В ту нашу первую ночь она многое поведала о себе, с убийственной самоиронией, типично русским самобичеванием и раскопками в собственной душе. Коренная москвичка, живет в однокомнатной квартире с матерью — учительницей физики. Теперь Мария Филипповна на пенсии.

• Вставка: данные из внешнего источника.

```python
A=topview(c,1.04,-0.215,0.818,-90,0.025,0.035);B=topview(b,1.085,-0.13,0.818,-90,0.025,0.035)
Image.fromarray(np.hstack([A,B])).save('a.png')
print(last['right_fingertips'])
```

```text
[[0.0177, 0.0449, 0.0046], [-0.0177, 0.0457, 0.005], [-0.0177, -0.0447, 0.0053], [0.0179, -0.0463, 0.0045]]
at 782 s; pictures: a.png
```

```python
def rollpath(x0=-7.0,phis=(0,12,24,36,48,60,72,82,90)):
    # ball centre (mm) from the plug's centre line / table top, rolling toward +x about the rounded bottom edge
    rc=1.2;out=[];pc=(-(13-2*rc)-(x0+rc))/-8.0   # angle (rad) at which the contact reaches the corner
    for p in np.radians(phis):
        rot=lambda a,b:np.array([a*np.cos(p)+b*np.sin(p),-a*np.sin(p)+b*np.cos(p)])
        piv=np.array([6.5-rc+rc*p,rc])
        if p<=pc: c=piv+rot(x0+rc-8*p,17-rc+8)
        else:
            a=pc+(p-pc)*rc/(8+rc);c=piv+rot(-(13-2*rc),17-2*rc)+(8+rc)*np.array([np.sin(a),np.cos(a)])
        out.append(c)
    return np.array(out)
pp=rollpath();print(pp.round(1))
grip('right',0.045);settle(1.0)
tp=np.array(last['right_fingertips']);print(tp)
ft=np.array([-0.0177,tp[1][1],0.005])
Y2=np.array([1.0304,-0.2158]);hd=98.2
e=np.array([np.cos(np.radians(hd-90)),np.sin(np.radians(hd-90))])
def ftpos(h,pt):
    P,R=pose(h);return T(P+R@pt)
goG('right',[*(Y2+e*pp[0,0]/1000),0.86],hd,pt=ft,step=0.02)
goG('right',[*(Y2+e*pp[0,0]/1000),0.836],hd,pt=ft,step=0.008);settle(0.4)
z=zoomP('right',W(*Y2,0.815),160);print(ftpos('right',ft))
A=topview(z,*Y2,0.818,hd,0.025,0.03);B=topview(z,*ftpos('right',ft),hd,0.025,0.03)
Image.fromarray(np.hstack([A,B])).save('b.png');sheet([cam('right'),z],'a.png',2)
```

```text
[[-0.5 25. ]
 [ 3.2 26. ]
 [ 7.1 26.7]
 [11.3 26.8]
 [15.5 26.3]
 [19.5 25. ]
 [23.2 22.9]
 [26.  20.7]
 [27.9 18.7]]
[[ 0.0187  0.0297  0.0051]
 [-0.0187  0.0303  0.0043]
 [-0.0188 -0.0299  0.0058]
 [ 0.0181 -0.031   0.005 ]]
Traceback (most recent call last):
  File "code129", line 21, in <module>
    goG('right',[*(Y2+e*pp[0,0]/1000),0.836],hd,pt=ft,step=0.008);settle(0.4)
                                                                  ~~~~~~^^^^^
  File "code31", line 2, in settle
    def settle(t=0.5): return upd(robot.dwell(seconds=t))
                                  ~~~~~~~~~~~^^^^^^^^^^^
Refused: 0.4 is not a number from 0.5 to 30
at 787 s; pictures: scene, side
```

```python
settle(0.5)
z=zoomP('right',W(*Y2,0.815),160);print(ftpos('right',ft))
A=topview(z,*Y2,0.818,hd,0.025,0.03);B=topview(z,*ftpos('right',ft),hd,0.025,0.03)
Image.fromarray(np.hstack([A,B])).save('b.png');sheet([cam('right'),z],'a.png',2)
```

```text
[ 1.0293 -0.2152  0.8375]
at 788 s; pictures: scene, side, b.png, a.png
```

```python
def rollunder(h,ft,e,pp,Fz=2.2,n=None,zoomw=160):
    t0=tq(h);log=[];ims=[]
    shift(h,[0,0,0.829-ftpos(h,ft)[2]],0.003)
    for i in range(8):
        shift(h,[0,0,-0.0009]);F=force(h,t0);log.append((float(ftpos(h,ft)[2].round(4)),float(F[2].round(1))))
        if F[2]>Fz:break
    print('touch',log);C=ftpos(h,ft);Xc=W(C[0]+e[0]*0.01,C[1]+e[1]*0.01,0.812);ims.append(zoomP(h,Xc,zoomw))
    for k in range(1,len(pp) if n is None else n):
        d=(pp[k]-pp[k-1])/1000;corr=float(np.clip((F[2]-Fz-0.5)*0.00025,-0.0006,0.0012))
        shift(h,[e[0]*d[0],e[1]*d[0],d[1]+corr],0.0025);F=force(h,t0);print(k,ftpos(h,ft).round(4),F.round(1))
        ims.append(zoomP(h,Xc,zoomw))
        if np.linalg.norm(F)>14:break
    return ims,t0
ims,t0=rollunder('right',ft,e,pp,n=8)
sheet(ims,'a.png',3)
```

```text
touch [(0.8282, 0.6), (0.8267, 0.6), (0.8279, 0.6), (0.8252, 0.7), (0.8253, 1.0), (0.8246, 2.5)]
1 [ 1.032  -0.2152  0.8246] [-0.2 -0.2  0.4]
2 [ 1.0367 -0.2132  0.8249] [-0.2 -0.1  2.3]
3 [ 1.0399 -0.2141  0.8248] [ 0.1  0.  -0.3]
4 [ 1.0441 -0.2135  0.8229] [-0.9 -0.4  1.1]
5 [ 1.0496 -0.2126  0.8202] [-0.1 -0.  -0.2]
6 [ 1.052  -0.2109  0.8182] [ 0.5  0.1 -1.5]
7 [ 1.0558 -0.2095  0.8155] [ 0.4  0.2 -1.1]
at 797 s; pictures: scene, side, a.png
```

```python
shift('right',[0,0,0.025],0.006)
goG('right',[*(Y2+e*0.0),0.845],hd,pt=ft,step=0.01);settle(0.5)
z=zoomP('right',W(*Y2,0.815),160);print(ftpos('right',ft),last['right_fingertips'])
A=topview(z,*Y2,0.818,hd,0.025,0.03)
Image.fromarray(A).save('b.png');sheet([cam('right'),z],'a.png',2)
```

Милая интеллигентная старушка, она обожает поить меня чаем с домашними вареньями. По-моему, престарелая московская дама тяготится нашей связью, и навязчивая ее тема: «Вы, Артур, берегите Вику. Она чрезвычайно нервная». Действительно, нервная, легко возбудимая. Отец покинул дом, когда девочке было четырнадцать лет. «Маша! Я больше не могу видеть твоего вечно скорбного лица. Да, я неудачник, мои изобретения никому не нужны в этой стране (Вениамин Павлович Садовский работал в каком-то техническом НИИ). Я ухожу, я должен быть одинок. И пожалуйста, не надо слез — никакая другая женщина здесь не присутствует». Эту печальную сцену Вика изображала в лицах с убийственным горьким сарказмом (она вообще натура артистическая), завершив рассказ о родителях неожиданной фразой: «Я тоже неудачница, в папочку». Закончила спецшколу с английским уклоном (есть у них такие: с английским, французским, немецким уклоном, то есть в этих учебных заведениях усиленно осваиваются соответствующие языки. Попадают в подобные школы, как правило, дети привилегированных родителей или за большие взятки. В случае с Викой, очевидно, сыграли роль профессиональные связи Марии Филипповны, да и девочка она одаренная). Потом пединститут, факультет иностранных языков — английский и французский; диплом с отличием. Мечтала о работе литературного переводчика, но тут случился бурный роман с молодым кинорежиссером, переросший в молниеносный брак. Режиссер оказался шизофреником, болезнь до поры до времени протекала в скрытой форме, и «вскрыла» ее супружеская жизнь: беспричинная яростная ревность — со скандалами, дикими сценами, вызовом милиции и прочее. Все окончилось психиатрической лечебницей, из которой молодой человек уже не вышел. Вика оплакивала своего первого суженого два года — она его любила первой настоящей любовью. Второй муж был журналистом — она почему-то сохранила одну его фотографию и показывала мне: Семен Гельфах, был малорослый, толстоватый, лысый, с хитрым и умным прищуром глаз, с типичным семитским профилем. Он был талантливым журналистом, легко пишущим на любые темы для любых изданий. Но мало того, что новый муж не давал Вике передохнуть от своей любви (он попросту оказался сексуальным маньяком), Семен Гельфах не пропускал ни одной юбки. Словом, уже через три месяца супруг-донжуан был изгнан, успев тем не менее за это время пристрастить Викторию к журналистике.